1939 veröffentlichte der 20-jährige Zoologe sein erstes Buch „Jagd unter Wasser mit Harpune und Kamera“, das viele positive Kritiken erhielt. Und 1940 sah das Publikum den weltweit ersten Unterwasser-Kurzfilm „Pirsch unter Wasser“. Die Filme, Vorträge und Artikel brachten Hass gutes Geld ein, das er sparte und für eine Expedition ins besetzte Griechenland im Jahr 1942 ausgab. Im selben Jahr wurde Hans zum Militärdienst eingezogen und einer Einheit von Unterwasserkampfschwimmern der Wehrmacht zugeteilt. Ein feindlicher Luftangriff auf Neapel hätte beinahe zum Verlust seines wertvollen wissenschaftlichen Archivs geführt, das Hass in den vorangegangenen Jahren gesammelt hatte. Später bildeten diese Arbeiten die Grundlage für die Erlangung seines Doktorgrades in Zoologie.

Nach dem Krieg fehlten ihm die Mittel, um eine großangelegte Expedition zu finanzieren. 1950 reiste er nach Afrika, um die Korallenriffe des Roten Meeres zu erforschen. Beamte halfen ihm, ein Boot zu erwerben.

Während dieser Expedition drehte Hans den Film „Abenteuer im Roten Meer“, für den er 1951 bei den Filmfestspielen von Venedig mit einem Geldpreis ausgezeichnet wurde. Das erhaltene Geld investierte der Zoologe in den Kauf eines Forschungsschiffes, das mit der damals modernsten hydrographischen Ausrüstung ausgestattet war.

Eine ständige Begleiterin und Teilnehmerin an Hass‘ Projekten war seine Frau Lotte. Hans versuchte stets, die negative öffentliche Meinung über Haie zu ändern und den Menschen zu beweisen, dass sie keine Meeresmörder sind. Er drehte mehrere Filme, um die Wahrheit über sie zu zeigen. Der Mann entwickelte auch viele Methoden und Instrumente, die ihm eine bessere Erforschung der Meerestiefen ermöglichten. Er schuf die erste funktionierende Unterwasserkamera und spezielle Taucherflossen.

Im Winter 1944 erlangte Hass den Doktorgrad in Zoologie an der Humboldt-Universität zu Berlin und setzte seine Forschungen in den Meerestiefen fort.

Wissenschaftliche Karriere

1961 gab Hans das Tauchen und die Filmproduktion auf und konzentrierte sich auf die Entwicklung der Energon-Theorie. Sie basiert darauf, dass sich alle Organismen in ständiger Bewegung befinden und in ihren Körpern und Organen komplexe Prozesse ablaufen. Die Theorie besagt, dass alle Strukturen, die das Leben unabhängig aufrechterhalten, energie-erwerbende Systeme oder „Energone“ sind. Zu dieser Zeit wurde Hass‘ Wissen in der akademischen Welt als „pseudowissenschaftlich“ bezeichnet, fand jedoch in Geschäftskreisen Anerkennung.

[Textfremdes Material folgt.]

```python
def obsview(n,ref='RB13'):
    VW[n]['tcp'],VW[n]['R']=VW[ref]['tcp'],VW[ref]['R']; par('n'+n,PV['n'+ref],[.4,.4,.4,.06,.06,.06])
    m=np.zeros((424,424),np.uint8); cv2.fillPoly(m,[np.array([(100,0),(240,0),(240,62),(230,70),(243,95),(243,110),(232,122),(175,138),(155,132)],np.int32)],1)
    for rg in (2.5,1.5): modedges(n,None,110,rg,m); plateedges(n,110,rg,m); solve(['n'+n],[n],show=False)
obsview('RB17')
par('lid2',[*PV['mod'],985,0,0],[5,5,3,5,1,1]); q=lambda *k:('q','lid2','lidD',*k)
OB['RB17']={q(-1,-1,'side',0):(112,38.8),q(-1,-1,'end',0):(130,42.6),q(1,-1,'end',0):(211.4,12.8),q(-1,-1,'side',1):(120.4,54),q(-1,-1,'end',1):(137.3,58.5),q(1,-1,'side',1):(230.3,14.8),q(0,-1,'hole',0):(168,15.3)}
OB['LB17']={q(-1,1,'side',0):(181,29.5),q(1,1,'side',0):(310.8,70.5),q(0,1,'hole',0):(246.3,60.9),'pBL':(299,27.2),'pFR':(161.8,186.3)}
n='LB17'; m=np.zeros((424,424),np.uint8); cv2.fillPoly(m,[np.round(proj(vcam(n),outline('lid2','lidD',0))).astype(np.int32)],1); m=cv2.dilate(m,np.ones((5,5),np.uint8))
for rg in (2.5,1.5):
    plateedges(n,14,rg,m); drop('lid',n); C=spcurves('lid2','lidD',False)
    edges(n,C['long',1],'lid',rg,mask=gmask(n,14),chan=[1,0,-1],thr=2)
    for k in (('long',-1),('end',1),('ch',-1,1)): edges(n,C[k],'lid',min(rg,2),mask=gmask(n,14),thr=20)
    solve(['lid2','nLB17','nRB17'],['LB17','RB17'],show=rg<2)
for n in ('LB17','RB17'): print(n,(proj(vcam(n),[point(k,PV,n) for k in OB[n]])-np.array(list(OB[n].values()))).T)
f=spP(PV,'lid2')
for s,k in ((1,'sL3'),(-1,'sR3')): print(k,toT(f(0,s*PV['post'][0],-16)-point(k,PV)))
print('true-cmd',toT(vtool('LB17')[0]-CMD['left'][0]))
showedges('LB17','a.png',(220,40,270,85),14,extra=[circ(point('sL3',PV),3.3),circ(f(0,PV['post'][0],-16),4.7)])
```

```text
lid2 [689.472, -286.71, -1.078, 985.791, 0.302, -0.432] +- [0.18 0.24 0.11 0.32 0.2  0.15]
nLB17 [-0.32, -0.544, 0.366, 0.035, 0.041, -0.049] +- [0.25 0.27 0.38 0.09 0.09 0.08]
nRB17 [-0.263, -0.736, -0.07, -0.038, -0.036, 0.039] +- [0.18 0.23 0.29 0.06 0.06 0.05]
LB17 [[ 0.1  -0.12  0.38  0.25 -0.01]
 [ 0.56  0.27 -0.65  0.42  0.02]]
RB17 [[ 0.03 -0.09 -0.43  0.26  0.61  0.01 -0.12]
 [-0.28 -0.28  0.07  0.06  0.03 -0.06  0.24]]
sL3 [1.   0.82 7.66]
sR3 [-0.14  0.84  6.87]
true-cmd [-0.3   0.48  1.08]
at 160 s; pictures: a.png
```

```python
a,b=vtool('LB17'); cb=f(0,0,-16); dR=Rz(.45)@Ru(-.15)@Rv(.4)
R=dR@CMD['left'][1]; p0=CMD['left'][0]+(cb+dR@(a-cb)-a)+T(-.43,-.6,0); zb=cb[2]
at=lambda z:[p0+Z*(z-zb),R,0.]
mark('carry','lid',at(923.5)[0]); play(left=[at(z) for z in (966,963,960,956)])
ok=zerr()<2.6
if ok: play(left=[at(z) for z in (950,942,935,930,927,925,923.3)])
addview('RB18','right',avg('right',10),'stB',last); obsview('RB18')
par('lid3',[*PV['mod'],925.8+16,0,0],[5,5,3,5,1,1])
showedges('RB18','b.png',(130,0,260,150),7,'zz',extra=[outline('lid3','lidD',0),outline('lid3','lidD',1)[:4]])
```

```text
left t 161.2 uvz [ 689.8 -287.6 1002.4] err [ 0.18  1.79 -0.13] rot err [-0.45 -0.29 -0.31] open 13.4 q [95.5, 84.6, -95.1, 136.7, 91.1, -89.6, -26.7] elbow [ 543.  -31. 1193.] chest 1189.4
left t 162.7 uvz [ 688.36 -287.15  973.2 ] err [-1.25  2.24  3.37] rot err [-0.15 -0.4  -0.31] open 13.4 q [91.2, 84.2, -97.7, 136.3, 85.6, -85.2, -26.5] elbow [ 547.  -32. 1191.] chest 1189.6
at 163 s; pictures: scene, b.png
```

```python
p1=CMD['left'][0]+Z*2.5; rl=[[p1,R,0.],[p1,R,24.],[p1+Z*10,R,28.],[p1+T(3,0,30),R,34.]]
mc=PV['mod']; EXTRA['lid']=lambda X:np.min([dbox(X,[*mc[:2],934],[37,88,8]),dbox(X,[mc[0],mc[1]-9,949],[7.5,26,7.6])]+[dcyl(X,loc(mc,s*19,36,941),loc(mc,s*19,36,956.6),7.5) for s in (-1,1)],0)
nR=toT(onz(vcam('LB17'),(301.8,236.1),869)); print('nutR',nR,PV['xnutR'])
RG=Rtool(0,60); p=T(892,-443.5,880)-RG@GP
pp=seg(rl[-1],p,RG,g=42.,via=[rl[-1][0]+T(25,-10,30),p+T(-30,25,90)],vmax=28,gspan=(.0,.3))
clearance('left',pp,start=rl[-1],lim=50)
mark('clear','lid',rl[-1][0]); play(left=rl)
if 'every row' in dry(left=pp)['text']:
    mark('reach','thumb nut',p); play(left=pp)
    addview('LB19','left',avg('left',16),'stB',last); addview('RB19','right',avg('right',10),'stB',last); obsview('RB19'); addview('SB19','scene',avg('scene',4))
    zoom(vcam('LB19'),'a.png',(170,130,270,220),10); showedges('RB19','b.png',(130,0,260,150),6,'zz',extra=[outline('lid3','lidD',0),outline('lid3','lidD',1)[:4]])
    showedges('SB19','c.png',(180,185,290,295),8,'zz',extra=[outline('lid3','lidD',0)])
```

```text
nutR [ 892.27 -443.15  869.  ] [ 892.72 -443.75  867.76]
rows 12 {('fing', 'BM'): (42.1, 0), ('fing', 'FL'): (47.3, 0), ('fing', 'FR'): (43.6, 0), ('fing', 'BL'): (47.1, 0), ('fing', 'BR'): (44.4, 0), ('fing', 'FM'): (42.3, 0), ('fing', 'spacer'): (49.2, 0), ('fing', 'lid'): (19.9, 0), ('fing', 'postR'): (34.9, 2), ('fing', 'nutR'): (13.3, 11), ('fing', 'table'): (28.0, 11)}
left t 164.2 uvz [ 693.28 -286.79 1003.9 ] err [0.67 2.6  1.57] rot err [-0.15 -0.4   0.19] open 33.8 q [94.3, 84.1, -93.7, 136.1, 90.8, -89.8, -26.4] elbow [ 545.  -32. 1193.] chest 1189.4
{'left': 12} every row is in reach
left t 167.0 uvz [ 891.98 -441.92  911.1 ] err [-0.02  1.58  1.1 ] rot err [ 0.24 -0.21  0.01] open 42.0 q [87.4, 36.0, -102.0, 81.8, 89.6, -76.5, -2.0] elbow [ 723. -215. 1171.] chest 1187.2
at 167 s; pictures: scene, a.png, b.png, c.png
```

1970 begann der Wissenschaftler, sich mit verschiedenen Umweltfragen zu beschäftigen. In dieser Zeit wurde er auch zum Professor an der Universität Wien ernannt. Dieser Titel war für ihn im Grunde eine staatliche Auszeichnung und Anerkennung für seinen unschätzbaren Beitrag zur Wissenschaft.

Ein unschätzbarer Beitrag

Insgesamt drehte der Wissenschaftler im Laufe seiner Karriere über 70 einzigartige Filme, schrieb etwa 20 Bücher und machte unzählige Fotos, die ein wahrer Schatz in der Geschichte der menschlichen Erforschung der Ozean- und Meerestiefen sind.

Das aktive kreative und wissenschaftliche Leben des Professors dauerte bis zu seinem Tod an. Im Jahr 2013 verstarb er im Alter von 94 Jahren und hinterließ ein umfangreiches Werk, das auch von Zeitgenossen genutzt wird. Dank seines Engagements, seiner Liebe zum Wasser und zu den Tieren erzielte Hass einen kolossalen Erfolg!